The story that sparked my thoughts about this was one from today's New York Times about Mayor Bloomberg's second attempt to turn New York City elections from partisan to nonpartisan.
Pro-nonpartisan arguments include "the unhealthy influence of parties" and the encouragement of more voter participation (there was an especially low voter turnout in last year's mayoral election). Also, under the current NYC system, unaffiliated voters cannot vote in primaries, and in an essentially one-party city, primaries are usually where candidates are selected. Therefore, people who choose not to join major parties are effectively disenfranchised.
Pro-partisan arguments include the worry that wealthy outsiders, like Bloomberg, get more power under a nonpartisan system, and that minority candidates are helped by party support. The head of one local party compared eliminating parties from elections to “having teams without uniforms. ... They signal to voters who stands for what."

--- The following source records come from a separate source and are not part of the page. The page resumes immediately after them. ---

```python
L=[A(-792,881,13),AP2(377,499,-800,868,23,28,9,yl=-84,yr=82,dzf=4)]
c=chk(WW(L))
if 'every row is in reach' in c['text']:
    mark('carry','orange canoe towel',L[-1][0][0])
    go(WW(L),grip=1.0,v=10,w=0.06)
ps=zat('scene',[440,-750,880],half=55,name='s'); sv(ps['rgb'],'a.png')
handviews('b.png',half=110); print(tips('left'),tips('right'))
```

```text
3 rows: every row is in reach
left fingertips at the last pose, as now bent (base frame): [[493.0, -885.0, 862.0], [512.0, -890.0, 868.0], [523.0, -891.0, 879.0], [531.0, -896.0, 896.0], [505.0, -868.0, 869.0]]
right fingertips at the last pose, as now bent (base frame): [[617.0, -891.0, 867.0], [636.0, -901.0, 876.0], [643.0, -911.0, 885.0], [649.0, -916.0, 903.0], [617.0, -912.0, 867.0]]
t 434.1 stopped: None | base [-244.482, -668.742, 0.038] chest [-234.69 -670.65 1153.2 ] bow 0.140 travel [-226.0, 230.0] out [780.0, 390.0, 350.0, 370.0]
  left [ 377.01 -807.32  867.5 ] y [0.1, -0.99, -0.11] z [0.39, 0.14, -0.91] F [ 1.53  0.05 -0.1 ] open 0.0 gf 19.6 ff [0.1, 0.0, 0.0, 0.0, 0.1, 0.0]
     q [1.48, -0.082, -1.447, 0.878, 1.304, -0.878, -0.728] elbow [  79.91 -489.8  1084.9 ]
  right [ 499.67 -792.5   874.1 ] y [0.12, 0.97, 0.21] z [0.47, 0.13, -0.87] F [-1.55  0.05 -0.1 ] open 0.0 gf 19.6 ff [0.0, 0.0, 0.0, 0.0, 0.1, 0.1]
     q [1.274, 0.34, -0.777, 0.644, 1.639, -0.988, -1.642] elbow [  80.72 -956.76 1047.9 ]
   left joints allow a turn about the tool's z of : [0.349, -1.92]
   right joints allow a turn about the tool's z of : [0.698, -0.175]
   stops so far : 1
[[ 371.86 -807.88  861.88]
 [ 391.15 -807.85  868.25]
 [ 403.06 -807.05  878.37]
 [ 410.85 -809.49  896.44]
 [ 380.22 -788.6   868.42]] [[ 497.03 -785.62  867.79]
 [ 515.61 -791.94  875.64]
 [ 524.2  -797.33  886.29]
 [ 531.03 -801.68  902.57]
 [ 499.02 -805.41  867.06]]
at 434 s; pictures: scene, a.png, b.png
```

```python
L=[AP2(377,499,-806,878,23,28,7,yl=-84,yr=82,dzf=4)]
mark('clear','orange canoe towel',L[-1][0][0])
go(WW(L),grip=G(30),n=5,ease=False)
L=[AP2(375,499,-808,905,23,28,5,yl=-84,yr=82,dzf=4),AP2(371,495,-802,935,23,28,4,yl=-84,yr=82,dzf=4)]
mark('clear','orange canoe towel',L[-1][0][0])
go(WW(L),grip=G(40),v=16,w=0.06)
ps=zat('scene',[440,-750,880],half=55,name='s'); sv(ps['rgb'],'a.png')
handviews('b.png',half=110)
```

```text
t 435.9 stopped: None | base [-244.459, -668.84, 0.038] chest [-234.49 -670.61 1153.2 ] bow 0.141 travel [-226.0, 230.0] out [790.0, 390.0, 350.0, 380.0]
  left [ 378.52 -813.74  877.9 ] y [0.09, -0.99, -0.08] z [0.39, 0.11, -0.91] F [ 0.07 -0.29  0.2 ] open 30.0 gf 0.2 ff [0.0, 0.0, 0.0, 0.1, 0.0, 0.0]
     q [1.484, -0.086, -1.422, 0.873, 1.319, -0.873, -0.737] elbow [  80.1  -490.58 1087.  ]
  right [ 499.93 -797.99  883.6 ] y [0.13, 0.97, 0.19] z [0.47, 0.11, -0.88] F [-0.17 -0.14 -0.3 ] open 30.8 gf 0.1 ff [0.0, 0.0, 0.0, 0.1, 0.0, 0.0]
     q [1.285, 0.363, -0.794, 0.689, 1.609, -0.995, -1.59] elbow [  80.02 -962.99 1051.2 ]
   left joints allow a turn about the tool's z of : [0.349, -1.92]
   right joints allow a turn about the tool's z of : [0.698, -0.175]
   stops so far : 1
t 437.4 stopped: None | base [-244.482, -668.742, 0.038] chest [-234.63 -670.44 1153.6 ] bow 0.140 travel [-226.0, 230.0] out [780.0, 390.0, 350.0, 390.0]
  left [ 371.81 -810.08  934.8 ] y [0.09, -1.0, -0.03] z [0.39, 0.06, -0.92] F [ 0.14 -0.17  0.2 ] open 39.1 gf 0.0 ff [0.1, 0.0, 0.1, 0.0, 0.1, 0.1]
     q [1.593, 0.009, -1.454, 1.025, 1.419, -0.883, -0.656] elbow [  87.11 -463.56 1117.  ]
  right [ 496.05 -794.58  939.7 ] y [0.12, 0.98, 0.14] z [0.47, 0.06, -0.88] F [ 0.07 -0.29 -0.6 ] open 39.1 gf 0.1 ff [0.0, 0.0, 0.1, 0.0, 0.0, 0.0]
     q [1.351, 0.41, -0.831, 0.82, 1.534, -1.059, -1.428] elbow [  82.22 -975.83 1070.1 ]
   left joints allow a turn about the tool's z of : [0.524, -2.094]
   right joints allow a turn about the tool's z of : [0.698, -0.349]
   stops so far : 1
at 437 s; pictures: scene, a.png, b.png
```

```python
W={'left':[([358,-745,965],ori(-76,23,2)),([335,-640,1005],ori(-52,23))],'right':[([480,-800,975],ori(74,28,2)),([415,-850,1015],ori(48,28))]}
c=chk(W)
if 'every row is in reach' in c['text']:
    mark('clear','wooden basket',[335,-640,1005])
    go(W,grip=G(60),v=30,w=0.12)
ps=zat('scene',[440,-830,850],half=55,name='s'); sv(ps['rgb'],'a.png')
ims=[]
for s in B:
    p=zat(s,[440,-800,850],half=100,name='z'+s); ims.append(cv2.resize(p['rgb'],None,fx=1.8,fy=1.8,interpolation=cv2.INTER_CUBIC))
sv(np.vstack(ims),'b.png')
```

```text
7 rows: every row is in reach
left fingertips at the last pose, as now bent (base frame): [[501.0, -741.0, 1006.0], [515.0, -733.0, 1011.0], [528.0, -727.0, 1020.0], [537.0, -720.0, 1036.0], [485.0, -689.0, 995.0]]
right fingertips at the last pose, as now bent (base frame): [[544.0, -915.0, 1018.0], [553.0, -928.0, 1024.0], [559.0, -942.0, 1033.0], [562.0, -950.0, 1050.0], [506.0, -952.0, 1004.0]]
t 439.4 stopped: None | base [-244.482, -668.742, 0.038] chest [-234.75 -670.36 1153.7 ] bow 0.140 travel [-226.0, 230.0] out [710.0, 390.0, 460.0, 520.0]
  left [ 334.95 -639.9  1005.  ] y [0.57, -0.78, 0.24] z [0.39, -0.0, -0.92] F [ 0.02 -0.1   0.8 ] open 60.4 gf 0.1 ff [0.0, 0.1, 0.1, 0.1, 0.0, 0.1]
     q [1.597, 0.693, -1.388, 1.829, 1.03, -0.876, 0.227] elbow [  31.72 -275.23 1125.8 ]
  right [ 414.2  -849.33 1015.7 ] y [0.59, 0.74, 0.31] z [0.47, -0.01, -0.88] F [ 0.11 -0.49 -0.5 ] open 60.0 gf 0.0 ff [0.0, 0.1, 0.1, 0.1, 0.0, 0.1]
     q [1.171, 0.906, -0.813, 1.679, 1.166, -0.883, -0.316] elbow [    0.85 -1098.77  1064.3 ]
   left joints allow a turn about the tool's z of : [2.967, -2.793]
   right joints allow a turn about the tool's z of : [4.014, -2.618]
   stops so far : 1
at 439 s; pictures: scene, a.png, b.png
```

The National League of Cities has a page showing the forms of government and partisanship of elections in the thirty largest American cities (as of 2004). Only 9 of the 30 cities have partisan elections, and all but one of those cities has a mayor-council form of government (the oddball is Charlotte, NC). Of the 21 cities with nonpartisan elections, 9 have a council-manager form of government, and the rest have mayor-council forms. The reforms that created the council-manager form generally included nonpartisan elections, as well, but clearly the two reforms did occur separately in many cities.
Of the 9 partisan cities, 5 are on the east coast, 2 in the midwest, 1 on the west coast, and 1 in the southwest. So clearly the choice of partisanship is more cultural than anything, but cities are not bound by culture any more than by history.
The Government Ethics View From a government ethics point of view, it's interesting how much emphasis New Yorkers are placing on the problem of a wealthy independent candidate. In contrast, the government ethics emphasis is on candidates who are not beholden to others, who do not appear to the public as if they are, at best, acting for special interests rather than acting in the public interest. A wealthy independent is, presumably, beholden to no one but voters. He or she cannot get elected on the basis of money filtered through party committees, and does not need money filtered through PACs. In terms of campaign finance, very wealthy candidates have much less chance of causing appearances of impropriety.
However, the wealthier the candidate, the more likelihood there is of conflicts of interest. Yet, on the other hand, a wealthier candidate has little need to use government office to push his or her interests, except for the interest in getting re-elected. And this is exactly where Bloomberg's conflicts have arisen, especially the support given to him by nonprofits he personally supports (see my blog post on this).
But nonpartisanship does not necessarily lead to wealthy candidates, and partisanship certainly does not prevent their success. In fact, in a one-party city, the opposition party is no likelier to be able to support candidates than where there are nonpartisan elections. This is why there have been many wealthy Republican candidates in Democratic-controlled cities. In fact, Bloomberg ran originally as a Republican.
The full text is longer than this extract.